The initial preparation for any university course can be quite daunting, whether you’re a new student or a professional looking to enhance your existing skills and expertise. It takes quite some time to research the courses available, and then make the final choices as to what exactly you want to study. And of course, there are the undergraduate reading lists. These are mandatory for certain courses, which can pose a problem – namely, where will you find the time? Well, happily, a new has identified one particular aspect of everyday that could be the secret to your degree: your commute.

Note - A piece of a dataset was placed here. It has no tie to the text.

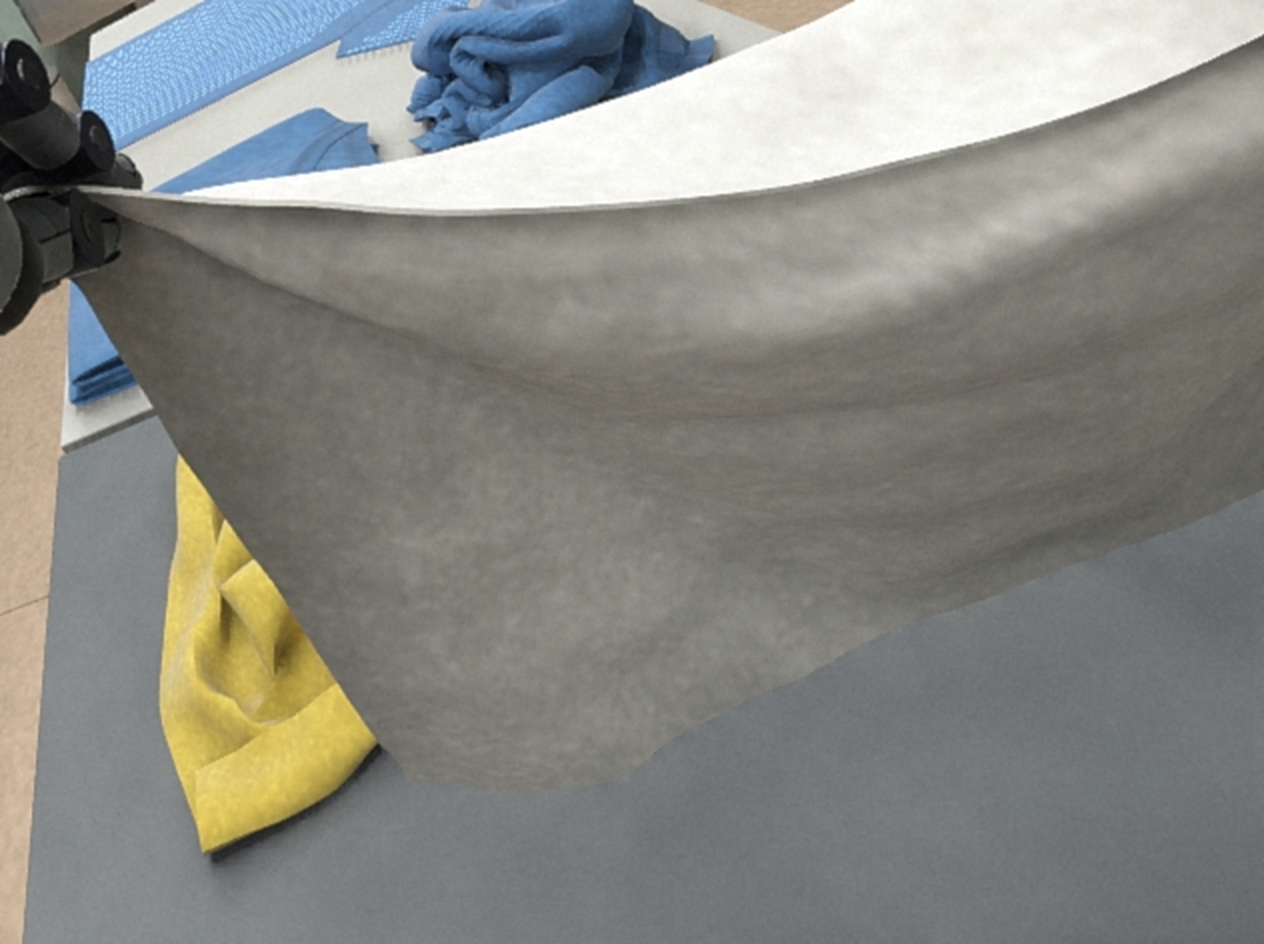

Your commute could be the key to your studies

According to the study by ethical car recycling company Scrap Car Network, the average British commute lasts 58 minutes. Given that there are about 233 working days over the course of any given year, that means that the average British commuter has about 225 extra hours to kill annually. While many people are content to pass this time on social media, or catch up on the day’s headlines, it also provides a valuable opportunity for anyone enlisting in further education.

For example, Scrap Car Network’s researchers found that the entire undergraduate reading list for a Philosophy, Politics and Economics course at the University of Oxford – the degree considered to the elite of the elite in the UK and equivalent to an Ivy League education – is a surprisingly achievable goal for those travelling by train or even bus. On average, it would take one person 167 hours – or 172 days of commuting time – to read each book on the list once. That’s ample time for you to prepare for the beginning of the course itself – and that’s the most difficult material!

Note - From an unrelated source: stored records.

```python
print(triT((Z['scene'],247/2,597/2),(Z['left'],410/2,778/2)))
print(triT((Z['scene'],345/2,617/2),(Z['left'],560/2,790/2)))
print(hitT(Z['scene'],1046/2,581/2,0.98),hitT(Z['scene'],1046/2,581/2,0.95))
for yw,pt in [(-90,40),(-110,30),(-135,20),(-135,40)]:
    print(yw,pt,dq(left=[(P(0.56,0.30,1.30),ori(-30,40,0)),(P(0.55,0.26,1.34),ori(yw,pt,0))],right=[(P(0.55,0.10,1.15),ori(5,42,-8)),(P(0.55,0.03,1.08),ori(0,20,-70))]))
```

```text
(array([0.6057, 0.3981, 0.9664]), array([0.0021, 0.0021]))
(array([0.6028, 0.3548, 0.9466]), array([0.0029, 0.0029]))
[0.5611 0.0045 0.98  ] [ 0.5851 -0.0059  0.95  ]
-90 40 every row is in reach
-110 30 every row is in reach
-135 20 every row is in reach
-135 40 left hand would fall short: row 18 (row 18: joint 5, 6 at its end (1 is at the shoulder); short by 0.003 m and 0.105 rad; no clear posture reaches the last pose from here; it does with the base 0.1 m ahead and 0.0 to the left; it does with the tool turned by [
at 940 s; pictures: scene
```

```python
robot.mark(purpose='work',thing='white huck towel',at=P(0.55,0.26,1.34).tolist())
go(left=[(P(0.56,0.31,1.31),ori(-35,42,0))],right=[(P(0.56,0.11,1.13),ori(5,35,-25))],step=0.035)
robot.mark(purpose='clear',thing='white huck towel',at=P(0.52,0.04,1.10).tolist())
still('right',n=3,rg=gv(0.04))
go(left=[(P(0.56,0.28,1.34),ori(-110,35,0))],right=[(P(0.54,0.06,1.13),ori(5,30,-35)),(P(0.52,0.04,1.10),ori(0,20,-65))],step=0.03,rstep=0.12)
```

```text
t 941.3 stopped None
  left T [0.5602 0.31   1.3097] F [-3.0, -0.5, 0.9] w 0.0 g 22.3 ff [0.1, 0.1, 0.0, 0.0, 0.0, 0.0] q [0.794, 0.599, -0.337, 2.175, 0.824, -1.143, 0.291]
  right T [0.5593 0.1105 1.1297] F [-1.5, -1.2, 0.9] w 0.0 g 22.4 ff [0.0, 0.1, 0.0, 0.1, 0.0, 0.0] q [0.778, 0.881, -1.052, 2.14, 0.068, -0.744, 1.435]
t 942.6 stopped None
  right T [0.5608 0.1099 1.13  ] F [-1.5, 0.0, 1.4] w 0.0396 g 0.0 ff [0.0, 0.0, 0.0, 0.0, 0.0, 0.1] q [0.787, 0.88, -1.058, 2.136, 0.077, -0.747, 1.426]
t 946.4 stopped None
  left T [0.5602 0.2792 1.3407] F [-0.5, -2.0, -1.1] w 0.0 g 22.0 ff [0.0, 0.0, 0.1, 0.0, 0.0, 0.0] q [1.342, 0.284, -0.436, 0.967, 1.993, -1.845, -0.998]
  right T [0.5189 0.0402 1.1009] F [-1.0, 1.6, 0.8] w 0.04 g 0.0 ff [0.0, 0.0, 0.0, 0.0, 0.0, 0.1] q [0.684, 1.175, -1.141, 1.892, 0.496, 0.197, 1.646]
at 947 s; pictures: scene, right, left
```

Could you be ready to study at an Ivy League University within a year - without changing your routine?

How your commute can provide the perfect learning environment

The advantages of learning this way are clear to see; if you’re in a full time job, it won’t cut into your normal working day, and you can prepare for your studies without worrying about them intruding unduly on your home life, hobbies or family commitments either. What’s more, for many people, there are certain aspects of a public transport environment that they find can help them to focus. It’s easygoing enough so that there’s no tension or pressure to get a certain amount done, but at the same time it’s got a great balance between general bustle and low background chatter – aspects that it shares with most modern offices and study rooms. If you’ve got a particularly early commute, you might even be able to enjoy a quick study session in complete silence. What’s more, it’s regular and reliable, so you know how much time you’ve got and can set your learning objectives and goals accordingly. Handily, you don’t even have to be a student to benefit from this type of supplementary learning. University reading materials don’t require any special qualifications to read, and they’re easily obtainable – many are even available for free. That means you can reap sizeable benefits from the knowledge they contain, whether you intend to enter the world of further education or not.

As Scrap Car Network’s study demonstrates, even the most sophisticated university reading materials likely won’t take up all the available commute time in a given year. This means you can supplement your learning even further by reading extra materials by other relevant authors you’ve identified in the course of your studies, or familiarise yourself further with particularly involved concepts. In short, with prudent use of the available time on your daily commute, you might be surprised at how much knowledge you can absorb before the start date of your course – whether it’s a Philosophy, Politics and Economics course at Oxford, or a different one suited to your career and skills.